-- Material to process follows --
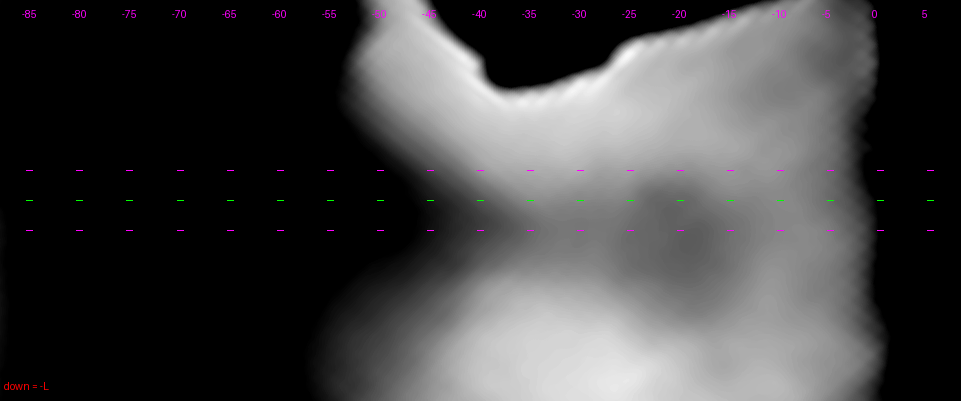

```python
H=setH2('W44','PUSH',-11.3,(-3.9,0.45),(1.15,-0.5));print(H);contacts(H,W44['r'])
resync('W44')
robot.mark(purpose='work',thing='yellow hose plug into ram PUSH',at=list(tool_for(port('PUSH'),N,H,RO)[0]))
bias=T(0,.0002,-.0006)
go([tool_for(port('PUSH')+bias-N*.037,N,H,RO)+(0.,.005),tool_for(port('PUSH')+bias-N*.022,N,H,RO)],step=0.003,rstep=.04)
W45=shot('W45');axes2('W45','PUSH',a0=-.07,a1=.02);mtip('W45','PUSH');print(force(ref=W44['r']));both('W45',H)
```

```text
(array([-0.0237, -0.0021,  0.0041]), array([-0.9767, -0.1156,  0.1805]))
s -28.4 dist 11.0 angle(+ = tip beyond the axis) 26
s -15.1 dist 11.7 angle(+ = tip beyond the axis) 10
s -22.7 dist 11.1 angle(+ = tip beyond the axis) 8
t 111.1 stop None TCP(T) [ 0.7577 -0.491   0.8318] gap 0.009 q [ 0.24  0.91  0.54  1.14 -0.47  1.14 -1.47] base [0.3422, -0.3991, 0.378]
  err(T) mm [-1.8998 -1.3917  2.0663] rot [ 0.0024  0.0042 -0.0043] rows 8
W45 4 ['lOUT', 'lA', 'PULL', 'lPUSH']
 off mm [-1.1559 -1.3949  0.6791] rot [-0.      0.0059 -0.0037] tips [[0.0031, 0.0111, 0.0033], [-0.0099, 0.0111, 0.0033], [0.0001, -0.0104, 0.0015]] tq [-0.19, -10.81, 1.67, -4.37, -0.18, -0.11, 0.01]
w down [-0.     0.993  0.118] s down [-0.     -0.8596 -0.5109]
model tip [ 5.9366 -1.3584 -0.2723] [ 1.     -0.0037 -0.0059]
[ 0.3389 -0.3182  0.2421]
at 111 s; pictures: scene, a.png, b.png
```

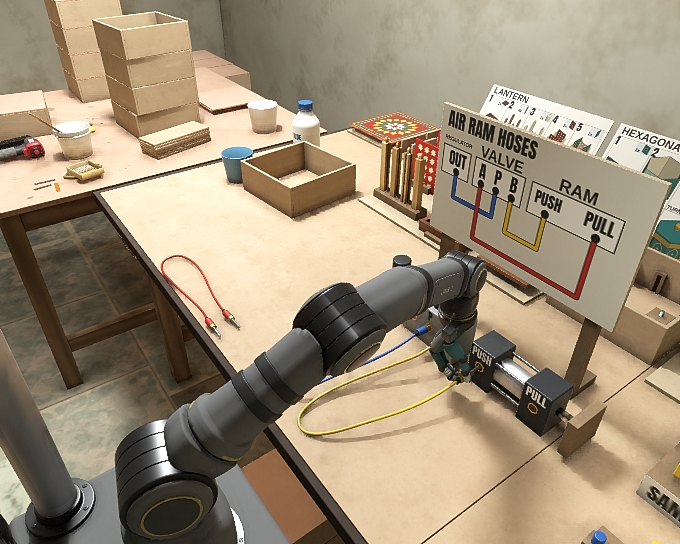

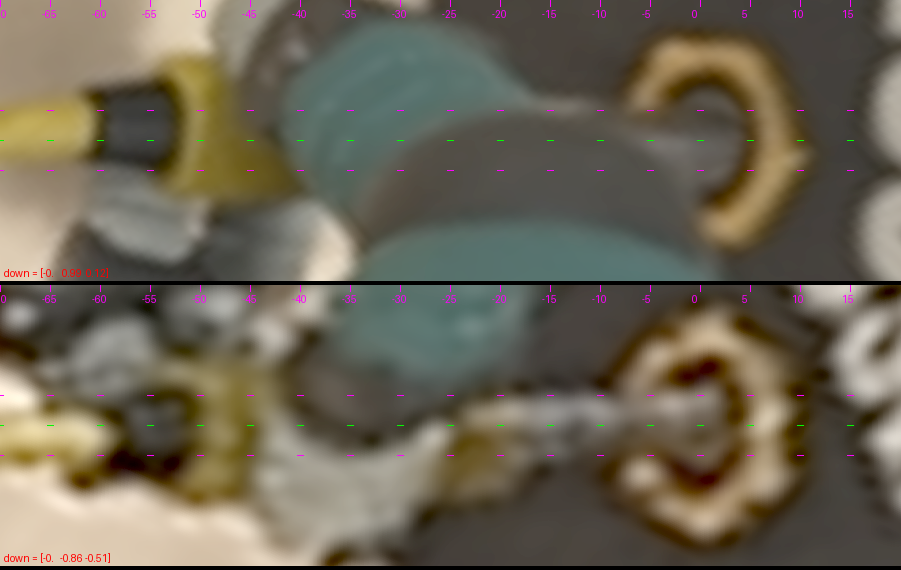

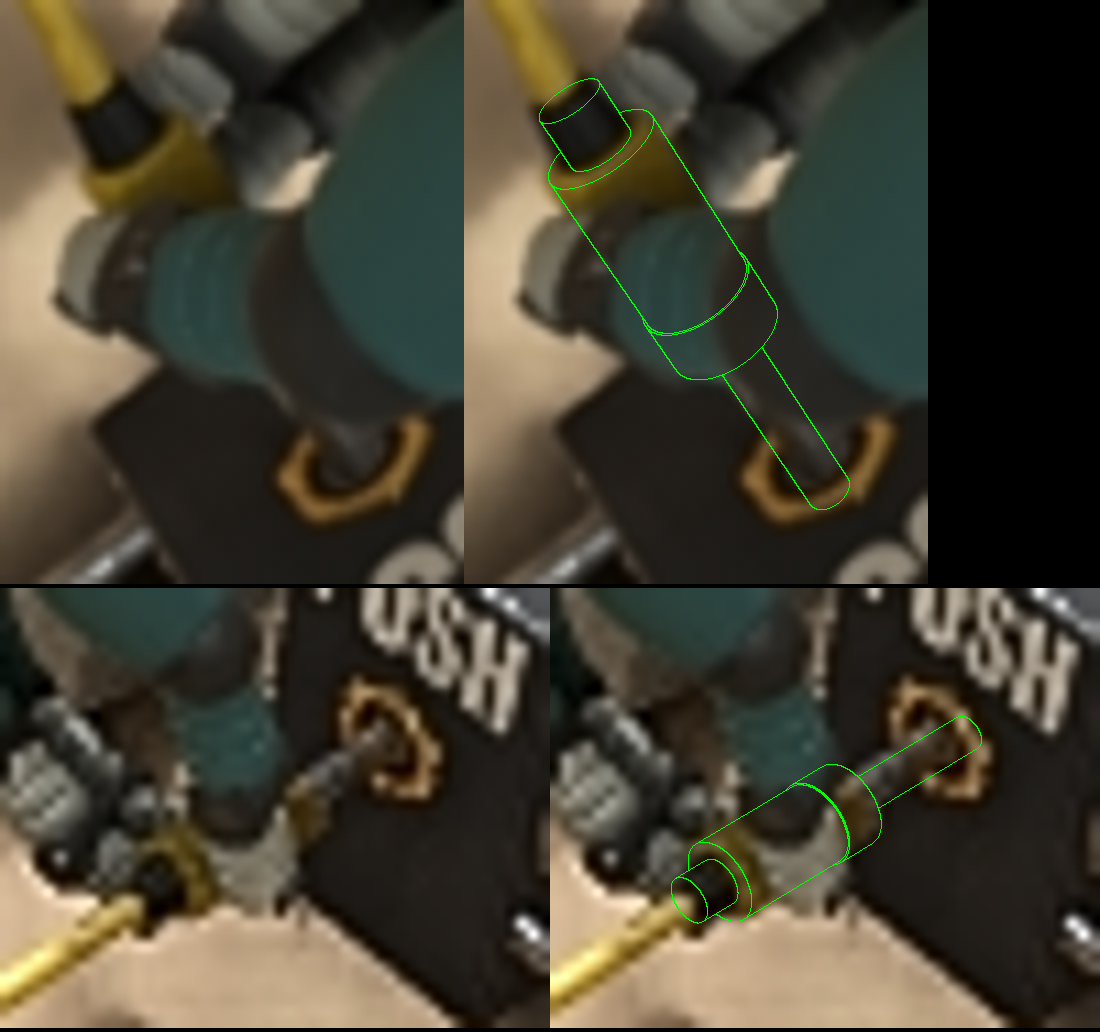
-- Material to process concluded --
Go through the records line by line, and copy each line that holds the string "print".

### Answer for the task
H=setH2('W44','PUSH',-11.3,(-3.9,0.45),(1.15,-0.5));print(H);contacts(H,W44['r'])
W45=shot('W45');axes2('W45','PUSH',a0=-.07,a1=.02);mtip('W45','PUSH');print(force(ref=W44['r']));both('W45',H)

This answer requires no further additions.